When urban academic Hayley Katzen moves to a remote Australian cattle property to live with her farmer girlfriend, she hopes, at last, to find home.
But this is no happy-ever-after tree change. Lecture halls, law reform and the arts are replaced with castrating calves, shovelling manure, fire-fighting and anti-gas blockades. In a place that attracts people who live by their own rules, Hayley must confront her limitations and preconceptions to forge her own identity.
Set in the unpredictable beauty of the Australian landscape, and told with Hayley Katzen’s compelling candour and rigour, Untethered charts one migrant’s search for home. Part love story and part off-the-grid adventure, Untethered is a powerful reminder that home can be found in many forms – in love, in family and friends, in ideologies and political movements, in landscapes and communities, and ultimately, in ourselves.
The bubble of blissful isolation
Back in 1998, during our first romantic year, I was rarely alone on the farm. The first time, I sat beneath the passionfruit vine, struck by the silence and beauty but also by the depth of the aloneness in this middle of nowhere place. I imagined myself disappearing, becoming irrelevant. I might be completely smitten with Jen but no way would I choose such isolated living over my creative and diverse community at the coast. The years ticked by. I lived and worked in town, two and a half hours from the farm; Jen continued to live here. Our fortnightly long weekends were indulgent and delicious.
Fast forward a decade to a time when I spent most of my days alone at my desk overlooking the vegie garden and down the rutted driveway. Early evening I’d hear the horse’s hooves and look out to see Jen heading home. Although there’s a small local community, I’d not made ‘friends’ in my usual way. This beautiful connection with Jen, even my trips to visit my coastal friends, didn’t satisfy my appetite for connection or assuage my sense of invisibility.
With no mobile phone reception, dial-up internet, mail only three times a week and rarely any unannounced visitors, I’d sometimes turn on the radio just to hear another voice. The isolation I’d so feared had become a defining feature of my life. I railed against it, feared my city friends had bored of me and that I’d become a character in a Jane Austen novel, waiting for my partner to return home. I longed for that merry-go-round of life out there.

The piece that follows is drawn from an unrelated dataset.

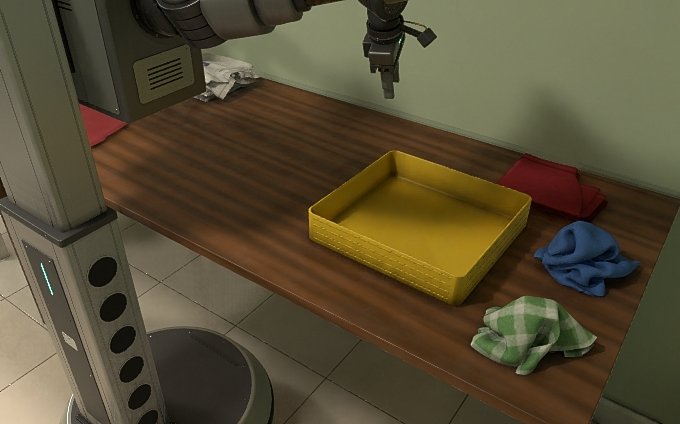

And I didn’t want to leave Jen. The push-and-pull. If only the choice would be made for me by an external force – like a job or medical reasons. If only I was stronger, fitter, more self-sufficient. Isolated living seemed to highlight all my limitations. My failure to love the freedom and beauty of this place and life, to fully inhabit this wondrous relationship became the stick with which I beat myself. I could see no way out, no end.

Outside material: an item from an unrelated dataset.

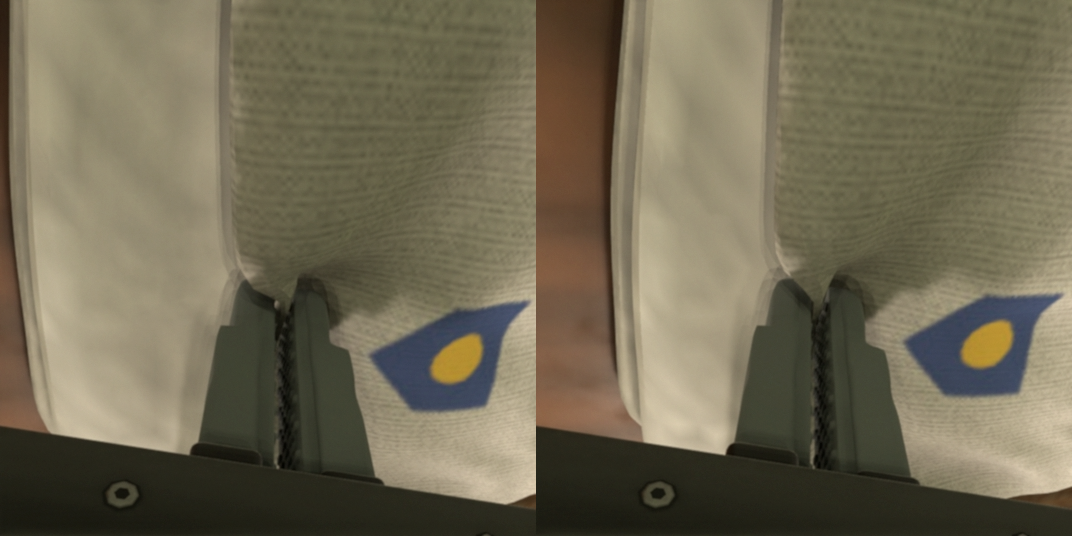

Fast forward another decade to this time of covid quarantine and I’m grateful for this isolated living and the way in which this place and its people have shaped me so that I now appreciate aloneness. I am able to be where I am, rather than longing for where I’m not.
What’s more, after last year – ovarian cancer, drought, bushfire and a beloved friend’s death – I now have the energy and space to work and knit myself back together. The February flood settled the soot and dust. Around us the bush is recovering, the paddocks thriving, wild zinnias swarm across the garden and we’ve eaten our first micro greens from Jen’s garden. I have access to iMessages and What’s Apps, and there are calls from friends whose lives are now less peopled too. I have never felt less isolated.
Here in this temporary bubble, I read poignant reflections on fear of aloneness, frightening accounts of people who are unsafe. I read tips for mental health, about technology to help one connect, and ‘social-distancing burnout’. Everywhere are acknowledgments of our innate need for connection, everyday opportunities are offered to connect virtually. And yet, now, after all these years, I am happy right here in this moment, breathing in the stillness and vastness, grateful to hear only the whirr of my thoughts or voice, Jen’s comments or laughter, or today’s chosen soundtrack.
There is no decision to make, nothing I need to do about this isolation. At some point the doors will swing open, the streets will fill and community will again take place face to face.